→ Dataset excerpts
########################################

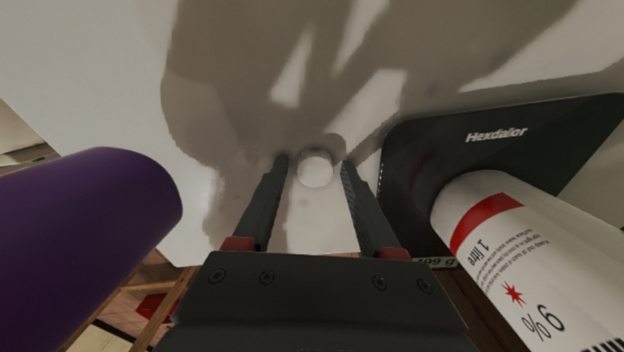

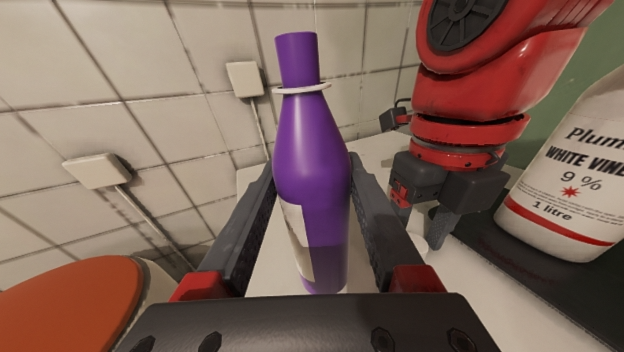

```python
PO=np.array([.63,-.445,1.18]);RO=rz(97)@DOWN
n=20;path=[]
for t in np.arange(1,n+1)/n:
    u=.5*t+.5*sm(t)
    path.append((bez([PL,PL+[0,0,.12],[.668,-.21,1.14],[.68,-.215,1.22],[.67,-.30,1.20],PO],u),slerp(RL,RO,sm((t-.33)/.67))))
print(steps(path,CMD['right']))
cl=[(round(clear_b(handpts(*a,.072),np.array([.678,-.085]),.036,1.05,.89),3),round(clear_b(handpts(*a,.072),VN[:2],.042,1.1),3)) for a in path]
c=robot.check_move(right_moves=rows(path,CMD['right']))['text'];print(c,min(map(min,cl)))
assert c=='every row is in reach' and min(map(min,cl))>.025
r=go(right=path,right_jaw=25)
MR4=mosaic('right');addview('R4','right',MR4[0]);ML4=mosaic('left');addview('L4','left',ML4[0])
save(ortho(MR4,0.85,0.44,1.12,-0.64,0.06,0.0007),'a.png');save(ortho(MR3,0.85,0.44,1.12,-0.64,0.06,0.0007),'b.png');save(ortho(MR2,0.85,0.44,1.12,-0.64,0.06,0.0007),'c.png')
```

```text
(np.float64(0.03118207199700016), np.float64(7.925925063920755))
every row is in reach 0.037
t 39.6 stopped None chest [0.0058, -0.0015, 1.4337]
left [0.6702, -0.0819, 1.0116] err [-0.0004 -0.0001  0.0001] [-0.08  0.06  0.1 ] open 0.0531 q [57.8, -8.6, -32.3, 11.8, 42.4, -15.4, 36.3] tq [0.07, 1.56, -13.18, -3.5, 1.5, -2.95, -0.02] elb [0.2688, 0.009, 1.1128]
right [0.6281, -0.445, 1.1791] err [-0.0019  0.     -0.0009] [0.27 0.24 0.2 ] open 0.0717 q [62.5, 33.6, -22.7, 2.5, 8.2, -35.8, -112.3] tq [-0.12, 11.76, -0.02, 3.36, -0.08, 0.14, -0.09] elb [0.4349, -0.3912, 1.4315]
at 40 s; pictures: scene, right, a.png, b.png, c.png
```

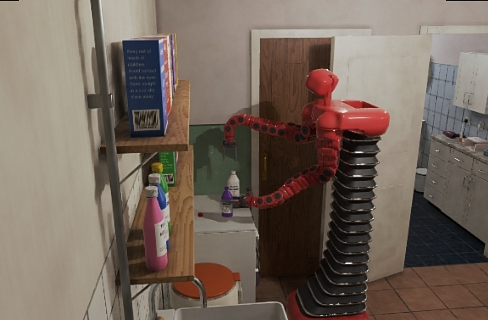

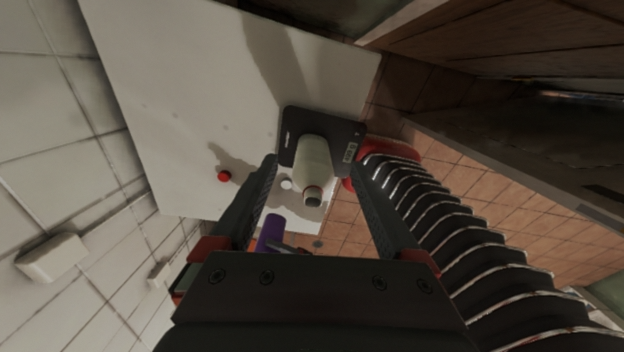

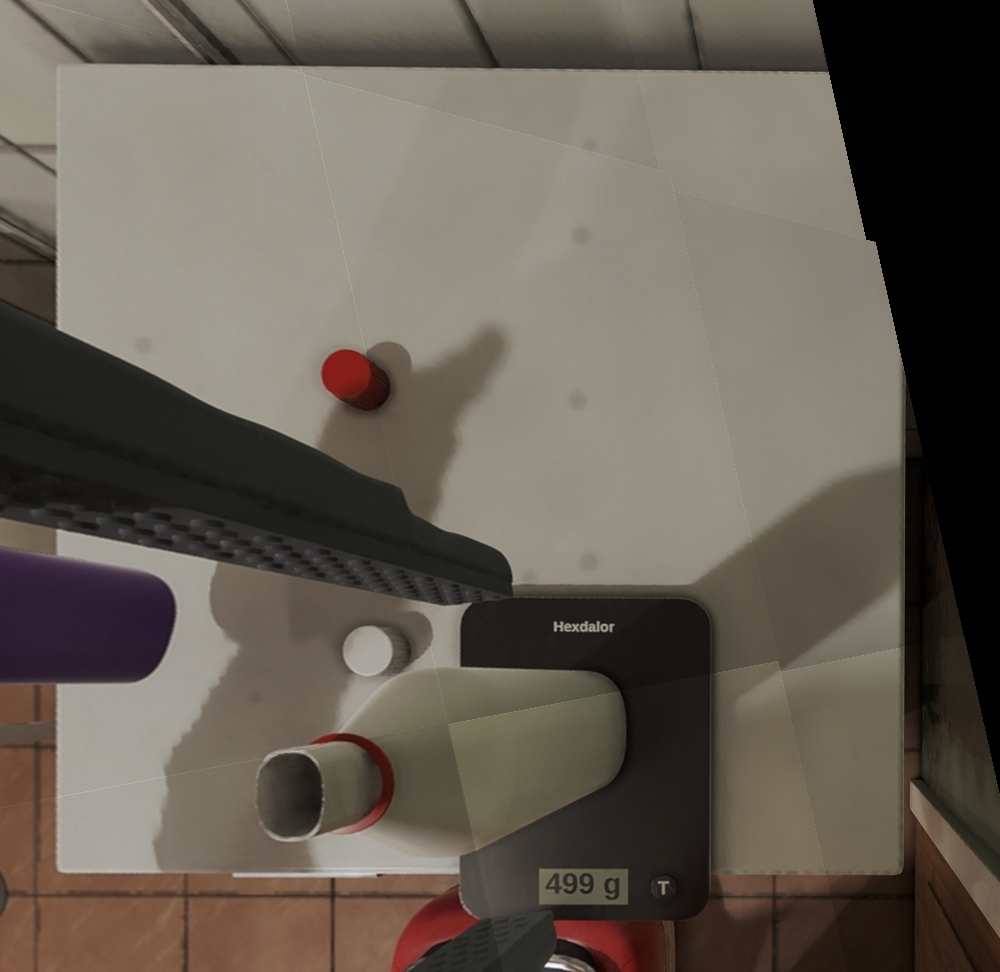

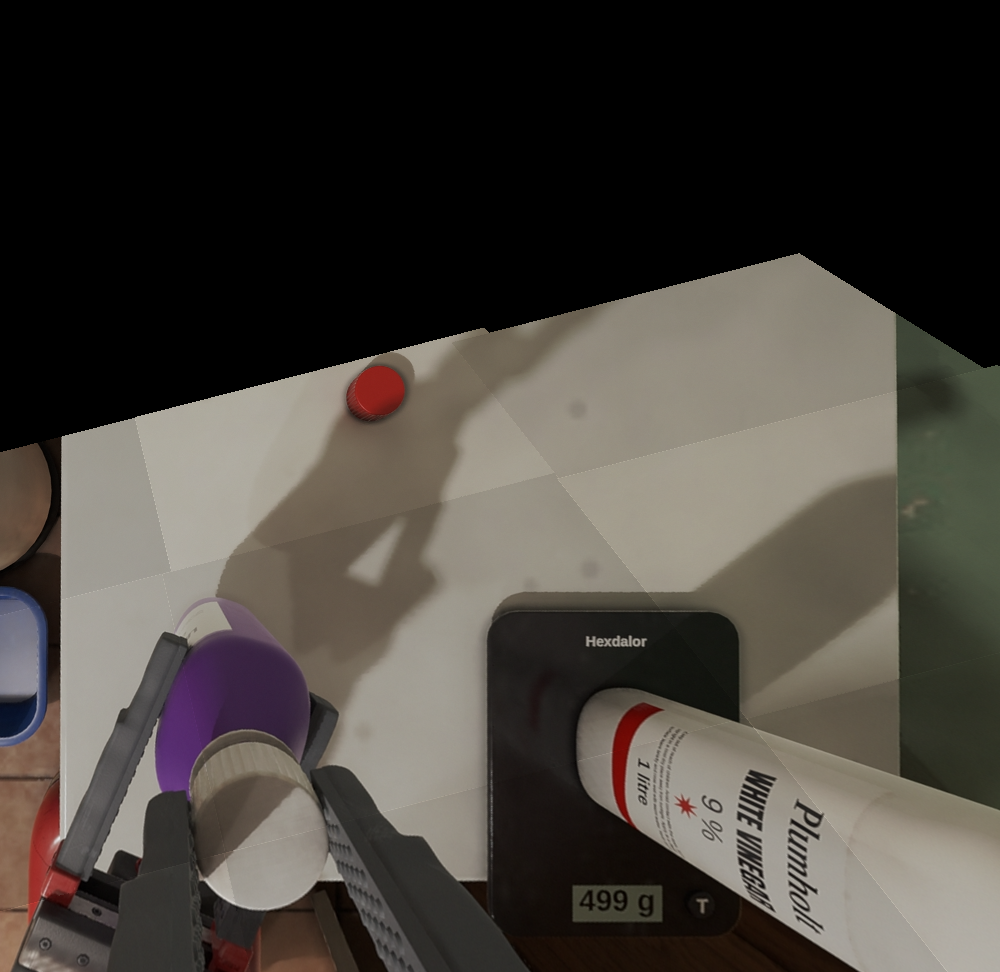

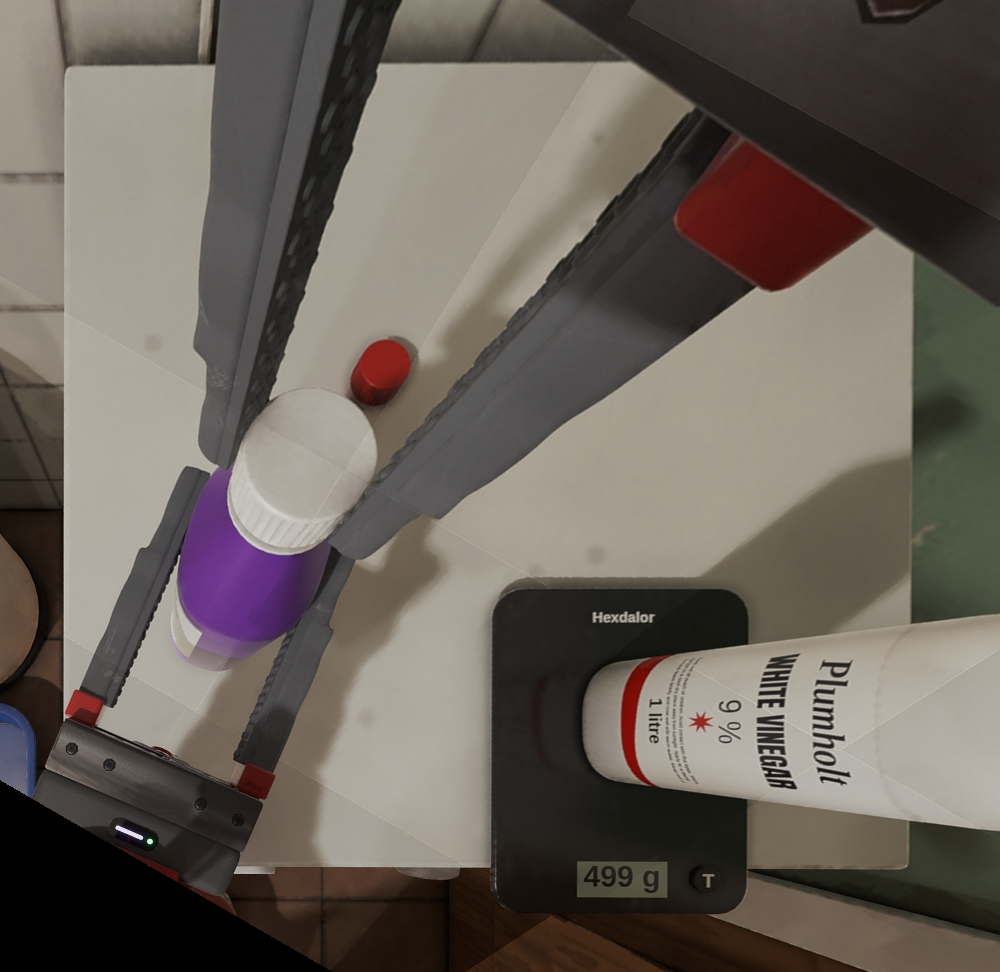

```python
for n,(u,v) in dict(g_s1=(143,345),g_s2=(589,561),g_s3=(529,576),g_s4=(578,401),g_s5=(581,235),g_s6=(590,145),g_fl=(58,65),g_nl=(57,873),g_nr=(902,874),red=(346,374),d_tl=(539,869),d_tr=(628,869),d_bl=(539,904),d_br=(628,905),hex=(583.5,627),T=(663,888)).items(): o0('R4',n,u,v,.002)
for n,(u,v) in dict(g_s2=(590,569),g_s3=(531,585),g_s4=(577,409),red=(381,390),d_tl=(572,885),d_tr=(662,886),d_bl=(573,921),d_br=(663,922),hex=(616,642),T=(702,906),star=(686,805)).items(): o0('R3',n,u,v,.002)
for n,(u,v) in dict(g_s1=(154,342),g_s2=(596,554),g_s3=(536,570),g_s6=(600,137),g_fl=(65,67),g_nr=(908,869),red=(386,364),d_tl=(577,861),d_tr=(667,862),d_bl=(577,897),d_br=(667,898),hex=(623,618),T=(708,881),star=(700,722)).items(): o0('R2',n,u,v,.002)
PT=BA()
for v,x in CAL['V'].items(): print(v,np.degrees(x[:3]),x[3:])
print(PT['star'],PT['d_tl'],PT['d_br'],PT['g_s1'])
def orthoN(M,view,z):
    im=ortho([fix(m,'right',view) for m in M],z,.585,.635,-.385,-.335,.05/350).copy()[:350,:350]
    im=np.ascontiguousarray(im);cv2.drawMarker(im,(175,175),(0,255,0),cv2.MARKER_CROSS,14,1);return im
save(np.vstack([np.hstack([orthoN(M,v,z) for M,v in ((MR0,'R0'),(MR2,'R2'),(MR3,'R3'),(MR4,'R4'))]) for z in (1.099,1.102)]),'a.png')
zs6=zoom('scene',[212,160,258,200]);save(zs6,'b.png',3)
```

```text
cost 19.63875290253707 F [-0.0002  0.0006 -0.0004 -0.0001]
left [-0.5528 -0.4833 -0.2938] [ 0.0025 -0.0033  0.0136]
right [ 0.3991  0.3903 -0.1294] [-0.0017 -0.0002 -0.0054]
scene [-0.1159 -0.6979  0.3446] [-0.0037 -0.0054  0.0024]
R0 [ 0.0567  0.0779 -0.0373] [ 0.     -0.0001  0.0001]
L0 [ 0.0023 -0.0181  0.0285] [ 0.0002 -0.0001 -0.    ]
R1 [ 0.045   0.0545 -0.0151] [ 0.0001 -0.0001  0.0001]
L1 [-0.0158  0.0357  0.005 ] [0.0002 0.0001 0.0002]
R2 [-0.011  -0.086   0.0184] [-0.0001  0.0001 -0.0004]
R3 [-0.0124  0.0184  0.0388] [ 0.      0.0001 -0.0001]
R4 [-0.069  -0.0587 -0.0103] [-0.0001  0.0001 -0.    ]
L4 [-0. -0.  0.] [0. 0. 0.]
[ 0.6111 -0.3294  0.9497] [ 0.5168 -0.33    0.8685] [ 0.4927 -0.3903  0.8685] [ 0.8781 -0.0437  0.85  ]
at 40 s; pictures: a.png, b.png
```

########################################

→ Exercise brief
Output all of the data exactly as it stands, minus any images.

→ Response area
```python
PO=np.array([.63,-.445,1.18]);RO=rz(97)@DOWN
n=20;path=[]
for t in np.arange(1,n+1)/n:
    u=.5*t+.5*sm(t)
    path.append((bez([PL,PL+[0,0,.12],[.668,-.21,1.14],[.68,-.215,1.22],[.67,-.30,1.20],PO],u),slerp(RL,RO,sm((t-.33)/.67))))
print(steps(path,CMD['right']))
cl=[(round(clear_b(handpts(*a,.072),np.array([.678,-.085]),.036,1.05,.89),3),round(clear_b(handpts(*a,.072),VN[:2],.042,1.1),3)) for a in path]
c=robot.check_move(right_moves=rows(path,CMD['right']))['text'];print(c,min(map(min,cl)))
assert c=='every row is in reach' and min(map(min,cl))>.025
r=go(right=path,right_jaw=25)
MR4=mosaic('right');addview('R4','right',MR4[0]);ML4=mosaic('left');addview('L4','left',ML4[0])
save(ortho(MR4,0.85,0.44,1.12,-0.64,0.06,0.0007),'a.png');save(ortho(MR3,0.85,0.44,1.12,-0.64,0.06,0.0007),'b.png');save(ortho(MR2,0.85,0.44,1.12,-0.64,0.06,0.0007),'c.png')
```

```text
(np.float64(0.03118207199700016), np.float64(7.925925063920755))
every row is in reach 0.037
t 39.6 stopped None chest [0.0058, -0.0015, 1.4337]
left [0.6702, -0.0819, 1.0116] err [-0.0004 -0.0001  0.0001] [-0.08  0.06  0.1 ] open 0.0531 q [57.8, -8.6, -32.3, 11.8, 42.4, -15.4, 36.3] tq [0.07, 1.56, -13.18, -3.5, 1.5, -2.95, -0.02] elb [0.2688, 0.009, 1.1128]
right [0.6281, -0.445, 1.1791] err [-0.0019  0.     -0.0009] [0.27 0.24 0.2 ] open 0.0717 q [62.5, 33.6, -22.7, 2.5, 8.2, -35.8, -112.3] tq [-0.12, 11.76, -0.02, 3.36, -0.08, 0.14, -0.09] elb [0.4349, -0.3912, 1.4315]
at 40 s; pictures: scene, right, a.png, b.png, c.png
```






```python
for n,(u,v) in dict(g_s1=(143,345),g_s2=(589,561),g_s3=(529,576),g_s4=(578,401),g_s5=(581,235),g_s6=(590,145),g_fl=(58,65),g_nl=(57,873),g_nr=(902,874),red=(346,374),d_tl=(539,869),d_tr=(628,869),d_bl=(539,904),d_br=(628,905),hex=(583.5,627),T=(663,888)).items(): o0('R4',n,u,v,.002)
for n,(u,v) in dict(g_s2=(590,569),g_s3=(531,585),g_s4=(577,409),red=(381,390),d_tl=(572,885),d_tr=(662,886),d_bl=(573,921),d_br=(663,922),hex=(616,642),T=(702,906),star=(686,805)).items(): o0('R3',n,u,v,.002)
for n,(u,v) in dict(g_s1=(154,342),g_s2=(596,554),g_s3=(536,570),g_s6=(600,137),g_fl=(65,67),g_nr=(908,869),red=(386,364),d_tl=(577,861),d_tr=(667,862),d_bl=(577,897),d_br=(667,898),hex=(623,618),T=(708,881),star=(700,722)).items(): o0('R2',n,u,v,.002)
PT=BA()
for v,x in CAL['V'].items(): print(v,np.degrees(x[:3]),x[3:])
print(PT['star'],PT['d_tl'],PT['d_br'],PT['g_s1'])
def orthoN(M,view,z):
    im=ortho([fix(m,'right',view) for m in M],z,.585,.635,-.385,-.335,.05/350).copy()[:350,:350]
    im=np.ascontiguousarray(im);cv2.drawMarker(im,(175,175),(0,255,0),cv2.MARKER_CROSS,14,1);return im
save(np.vstack([np.hstack([orthoN(M,v,z) for M,v in ((MR0,'R0'),(MR2,'R2'),(MR3,'R3'),(MR4,'R4'))]) for z in (1.099,1.102)]),'a.png')
zs6=zoom('scene',[212,160,258,200]);save(zs6,'b.png',3)
```

```text
cost 19.63875290253707 F [-0.0002  0.0006 -0.0004 -0.0001]
left [-0.5528 -0.4833 -0.2938] [ 0.0025 -0.0033  0.0136]
right [ 0.3991  0.3903 -0.1294] [-0.0017 -0.0002 -0.0054]
scene [-0.1159 -0.6979  0.3446] [-0.0037 -0.0054  0.0024]
R0 [ 0.0567  0.0779 -0.0373] [ 0.     -0.0001  0.0001]
L0 [ 0.0023 -0.0181  0.0285] [ 0.0002 -0.0001 -0.    ]
R1 [ 0.045   0.0545 -0.0151] [ 0.0001 -0.0001  0.0001]
L1 [-0.0158  0.0357  0.005 ] [0.0002 0.0001 0.0002]
R2 [-0.011  -0.086   0.0184] [-0.0001  0.0001 -0.0004]
R3 [-0.0124  0.0184  0.0388] [ 0.      0.0001 -0.0001]
R4 [-0.069  -0.0587 -0.0103] [-0.0001  0.0001 -0.    ]
L4 [-0. -0.  0.] [0. 0. 0.]
[ 0.6111 -0.3294  0.9497] [ 0.5168 -0.33    0.8685] [ 0.4927 -0.3903  0.8685] [ 0.8781 -0.0437  0.85  ]
at 40 s; pictures: a.png, b.png
```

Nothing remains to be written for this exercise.